Simply put, engineers are spending more than 70% of their time putting out fires because environments aren't consistent and they have no way to manage the consistency. They're spending time fixing issues that could be easily fixed from the start, reducing the majority of tech debt and making engineers much happier in their day-to-day work.

Engineers should spend a MAX of 40% of their time putting out fires and the rest of their time implementing value-driven work for the business. Teams need a way to save themselves the 40%.

Desired State vs Current State

Thinking about one of the high-level examples from the previous section - an engineer logging into a server, whether it's SSH or RDP, and fixing some config file on the fly to make an application function properly. Although the issue is fixed, there's a big problem here.

The problem is that now, the desired state doesn't match the current state with new deployments. For example, let's say that a CICD pipeline is used for deployments. Perhaps it's running some Terraform code to create a pool of servers, and it creates two servers for an auto-scaling group. Then, a few weeks later, there's a production issue. Engineers log in to troubleshoot and it turns out that two servers aren't enough for the load coming in, so they log into a portal and autoscale to three servers.

Here's the thing - if that CICD pipeline runs again for another environment, it'll only create two servers if the code wasn't updated to ensure there were three servers instead of only two. That means that the desired state will not match the current state.

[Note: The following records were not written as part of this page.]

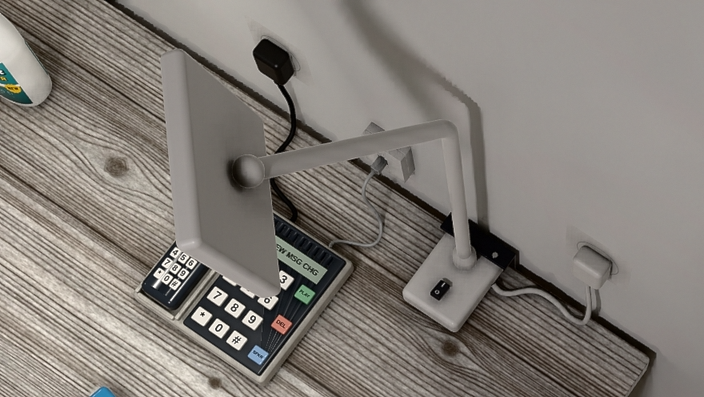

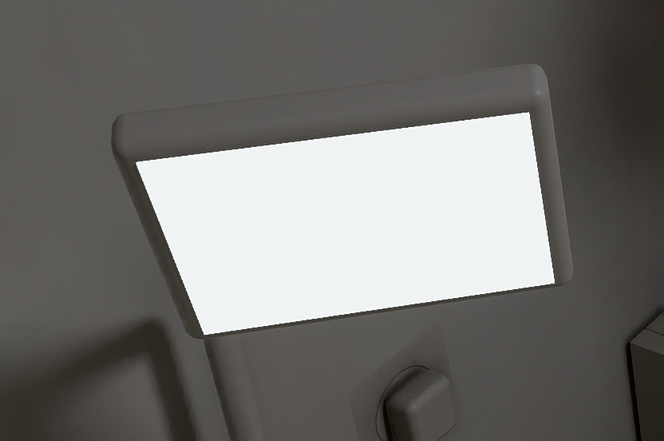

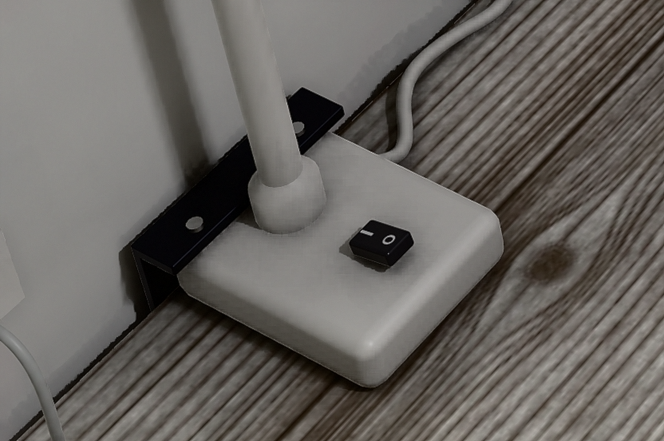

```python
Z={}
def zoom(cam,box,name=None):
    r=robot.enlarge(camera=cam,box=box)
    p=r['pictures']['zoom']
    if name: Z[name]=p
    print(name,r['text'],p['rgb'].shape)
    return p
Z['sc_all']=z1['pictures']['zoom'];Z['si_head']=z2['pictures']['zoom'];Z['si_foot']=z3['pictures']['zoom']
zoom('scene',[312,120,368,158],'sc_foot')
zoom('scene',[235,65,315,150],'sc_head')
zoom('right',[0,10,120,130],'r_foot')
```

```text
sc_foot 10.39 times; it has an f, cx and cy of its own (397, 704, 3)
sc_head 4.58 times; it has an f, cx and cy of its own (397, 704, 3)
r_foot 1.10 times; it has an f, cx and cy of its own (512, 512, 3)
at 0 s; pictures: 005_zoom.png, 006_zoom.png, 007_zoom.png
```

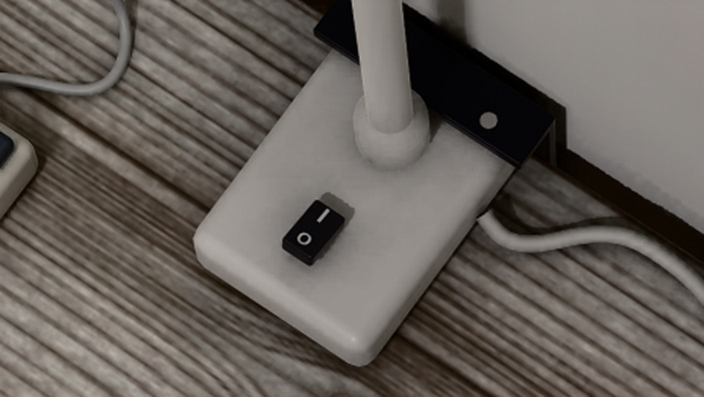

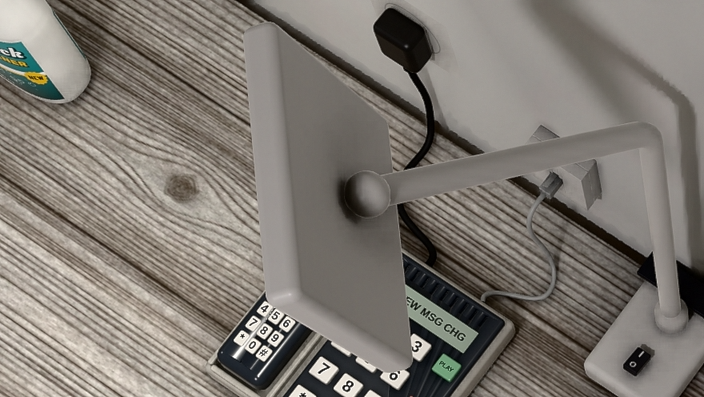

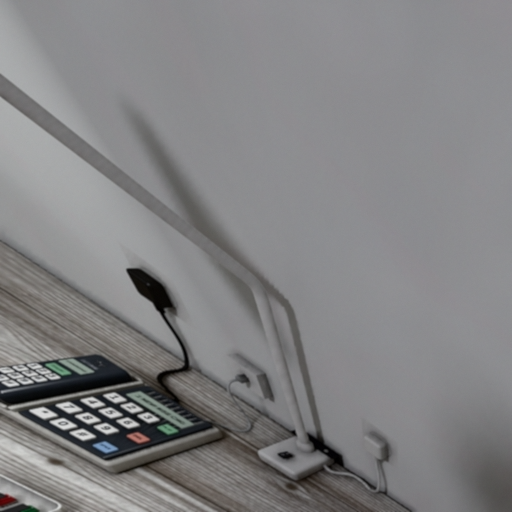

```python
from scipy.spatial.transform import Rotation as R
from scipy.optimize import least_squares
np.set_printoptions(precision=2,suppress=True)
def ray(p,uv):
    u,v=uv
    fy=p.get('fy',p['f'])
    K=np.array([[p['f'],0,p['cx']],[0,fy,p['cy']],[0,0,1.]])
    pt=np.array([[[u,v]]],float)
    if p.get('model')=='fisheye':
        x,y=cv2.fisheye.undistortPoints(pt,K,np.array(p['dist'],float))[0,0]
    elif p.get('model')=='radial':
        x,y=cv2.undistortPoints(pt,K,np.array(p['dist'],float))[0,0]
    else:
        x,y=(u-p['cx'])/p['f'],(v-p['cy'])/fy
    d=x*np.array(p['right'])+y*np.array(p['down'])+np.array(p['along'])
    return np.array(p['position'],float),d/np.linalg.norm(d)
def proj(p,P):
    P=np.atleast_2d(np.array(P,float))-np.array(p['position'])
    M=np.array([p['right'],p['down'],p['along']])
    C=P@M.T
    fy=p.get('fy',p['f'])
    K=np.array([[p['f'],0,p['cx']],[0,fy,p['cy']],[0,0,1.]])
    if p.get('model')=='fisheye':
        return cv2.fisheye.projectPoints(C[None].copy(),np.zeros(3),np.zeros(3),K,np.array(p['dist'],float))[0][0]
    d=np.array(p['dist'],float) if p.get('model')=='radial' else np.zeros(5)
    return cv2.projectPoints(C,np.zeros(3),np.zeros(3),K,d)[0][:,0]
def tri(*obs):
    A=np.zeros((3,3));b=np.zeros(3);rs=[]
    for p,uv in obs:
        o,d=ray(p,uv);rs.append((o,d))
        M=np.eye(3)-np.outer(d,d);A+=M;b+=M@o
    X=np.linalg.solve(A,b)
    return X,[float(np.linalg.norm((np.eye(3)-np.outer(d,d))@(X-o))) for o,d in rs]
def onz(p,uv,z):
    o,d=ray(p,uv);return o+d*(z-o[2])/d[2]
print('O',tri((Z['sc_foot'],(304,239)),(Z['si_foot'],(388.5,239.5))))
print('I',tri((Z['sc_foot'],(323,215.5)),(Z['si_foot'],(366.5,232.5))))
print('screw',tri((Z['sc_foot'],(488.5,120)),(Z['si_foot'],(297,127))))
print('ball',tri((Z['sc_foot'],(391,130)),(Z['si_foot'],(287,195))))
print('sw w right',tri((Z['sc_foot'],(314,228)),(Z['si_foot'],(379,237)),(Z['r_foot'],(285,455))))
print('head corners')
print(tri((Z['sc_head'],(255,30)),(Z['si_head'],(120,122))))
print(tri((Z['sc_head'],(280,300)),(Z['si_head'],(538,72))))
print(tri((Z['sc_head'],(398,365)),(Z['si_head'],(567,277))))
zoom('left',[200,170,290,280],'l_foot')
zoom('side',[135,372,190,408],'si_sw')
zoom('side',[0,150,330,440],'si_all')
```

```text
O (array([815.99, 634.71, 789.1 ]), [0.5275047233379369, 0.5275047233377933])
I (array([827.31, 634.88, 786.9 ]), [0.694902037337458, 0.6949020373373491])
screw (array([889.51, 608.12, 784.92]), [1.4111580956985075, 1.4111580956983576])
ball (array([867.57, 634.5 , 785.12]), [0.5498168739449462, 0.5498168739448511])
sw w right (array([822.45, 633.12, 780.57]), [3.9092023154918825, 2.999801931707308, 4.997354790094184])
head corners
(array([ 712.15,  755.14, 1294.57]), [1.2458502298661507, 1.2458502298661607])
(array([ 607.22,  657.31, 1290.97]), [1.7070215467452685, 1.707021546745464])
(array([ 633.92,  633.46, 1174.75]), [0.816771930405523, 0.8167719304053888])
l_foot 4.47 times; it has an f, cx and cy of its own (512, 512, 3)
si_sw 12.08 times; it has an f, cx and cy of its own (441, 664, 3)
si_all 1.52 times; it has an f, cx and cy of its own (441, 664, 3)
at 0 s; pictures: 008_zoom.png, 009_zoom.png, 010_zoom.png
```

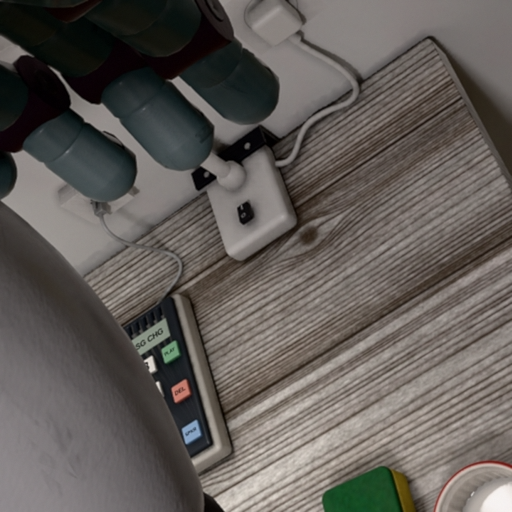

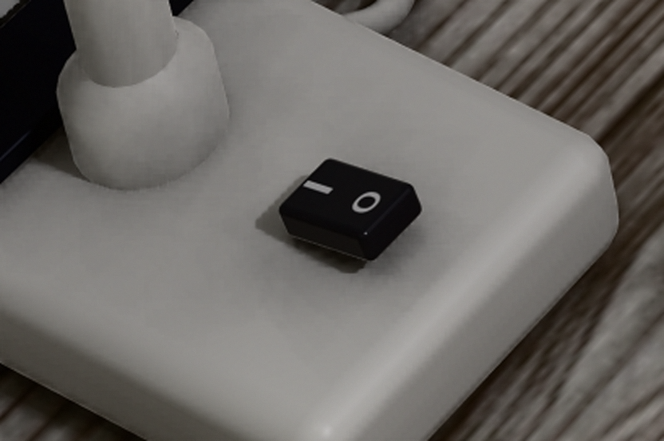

Instead, engineers need an easy way to set those values for each environment via parameters instead of having to worry about changing multiple configs just to get to the desired end result.

How CloudTruth Solves This Problem

With CloudTruth managing the config data, you never have to guess the correct parameter and secret values for each environment. You also don't have to worry about setting manual values throughout environments, like Dev, Staging, QA, and Prod. Instead, you have one location to manage the values and can also compare values across multiple environments and track the changes automatically.

Below is a screenshot of parameters. These parameters exist for a specific CloudTruth project.

CloudTruth SDLC Deployments Current State 1

Under each parameter, you can either have a default value that goes across all environments, or you can set specific values for each environment. In any case, the parameter key still stays the same, and the value changes.

CloudTruth SDLC Deployments Current State 2

Then, you can use those values in any of your environments. It allows you to not only have one key/parameter name to call upon for every environment, but it allows you to have one template for every environment. For example, below is a Kubernetes Manifest. It's one Kubernetes Manifest, but you can pass in multiple values.

Kustomize and Helm Charts are great, but where they fall short is not the ability to manage multiple environments, but the ability to have one file for every environment. For example, with Kustomize, you need to specify environments and have Value files for each environment. With Helm charts, you need a values.yaml file for each environment. That is many locations to manage parameters and environment variables.

Instead, CloudTruth gives you one location to change the values, and one location to see all of the new values.

CloudTruth SDLC Deployments Current State 3

CloudTruth SDLC Deployments Current State 4

Once you set your values appropriately for each environment, you can compare each environment to confirm parameter values.

CloudTruth SDLC Deployments Current State 5

Wrapping Up

CloudTruth helped a customer increase deployment velocity by reducing the release cycle from two months to two weeks. This was an epic victory for both DevOps and App Devs teams. Deployment issues are typically caused by consistency issues, and utilizing a central configuration platform solves this problem.

This is how CloudTruth helps: keeping environments consistent.

Christian Tate, CEO of CloudTruth, says "know more, flow more", and that's what is being accomplished for customers.